Barrer la route à l’insécurité
D’après le rapport, maintenir la reprise d’une croissance en hausse n’est pas une garantie. Et pour cause, le document souligne que les perspectives de croissance sont très incertaines, notamment, en raison de l’insécurité et de l’instabilité politique. Bien que l’activité minière, qui contribue de manière importante au PIB et aux recettes publiques, doive reprendre en 2023, cette reprise est loin d’être garantie.
L’impact économique de la guerre en cours en Ukraine a été mentionné dans le document. Celui-ci se fait principalement sentir par la hausse des prix mondiaux des denrées alimentaires, des carburants et de l’énergie, étant donné que les échanges commerciaux, les investissements et les liens migratoires (vers ou depuis la Russie et l’Ukraine) sont limités. Bien que les prix internationaux des céréales et des carburants aient baissé par rapport aux sommets atteints à la mi-2022, une nouvelle escalade de la guerre ou l’échec des accords d’exportation de céréales risquerait de déclencher à nouveau une hausse des prix, fait savoir le rapport.
Une hausse des prix aggraverait l’insécurité alimentaire.

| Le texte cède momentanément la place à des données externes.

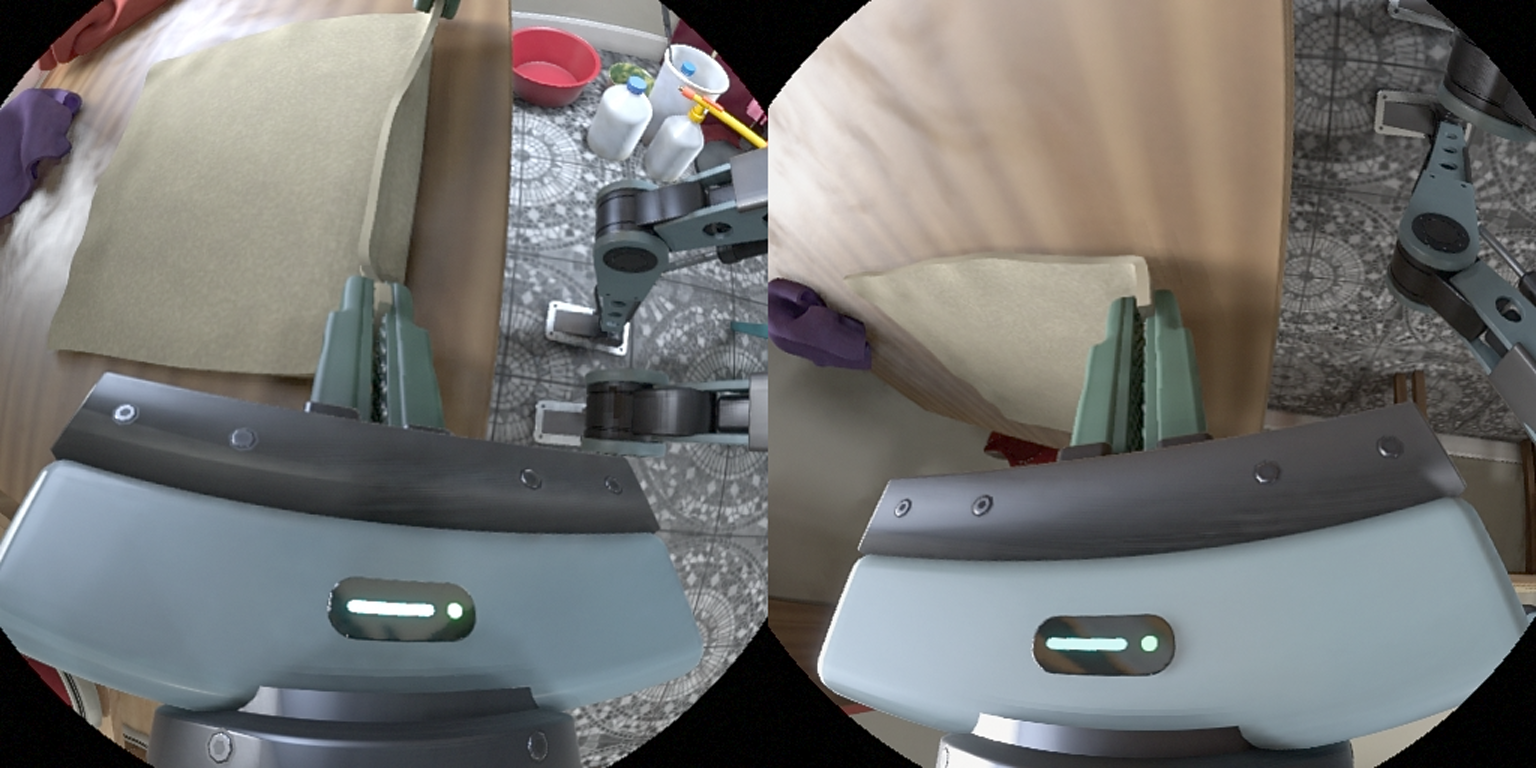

D’un côté, la hausse des prix de l’or profiterait au Burkina Faso, lui permettant de renforcer les comptes courants et budgétaires. Enfin, les secteurs de l’agriculture et de l’élevage, essentiellement pluviaux, qui représentent environ 20% du PIB et emploient plus de 90% des pauvres du pays, restent très vulnérables aux chocs climatiques et aux catastrophes naturelles telles que l’infestation parasitaire de 2022.o
Ambéternifa Crépin SOMDA
Encadré
Hausse de plus de 40% des dépenses sécuritaires
Le budget du Burkina Faso pour la défense et la sécurité en 2023 est 40,8% plus élevé qu’en 2022 et devrait atteindre 21,3% des dépenses publiques totales. L’augmentation de l’allocation pour la défense et la sécurité se fait au détriment des dépenses des ministères sectoriels, notamment, l’Urbanisme (-29,3%), les Sports (-19,2%), la Communication (-16,1%), la Santé (-9%) et les Infrastructures (-6,8%). Les pressions continuent sur les dépenses liées aux besoins de sécurité et aux salaires du secteur public, ainsi que les difficultés rencontrées dans la mobilisation des recettes pourraient exercer une pression supplémentaire sur le budget du gouvernement. La matérialisation de ces risques pourrait entraver la capacité du gouvernement à faire face aux multiples crises qui s’aggravent (y compris l’insécurité alimentaire) tout en ayant un impact négatif sur les projections macroéconomiques de base.
Source : Rapport annuel Banque mondiale intitulé « Note sur la situation économique au Burkina Faso.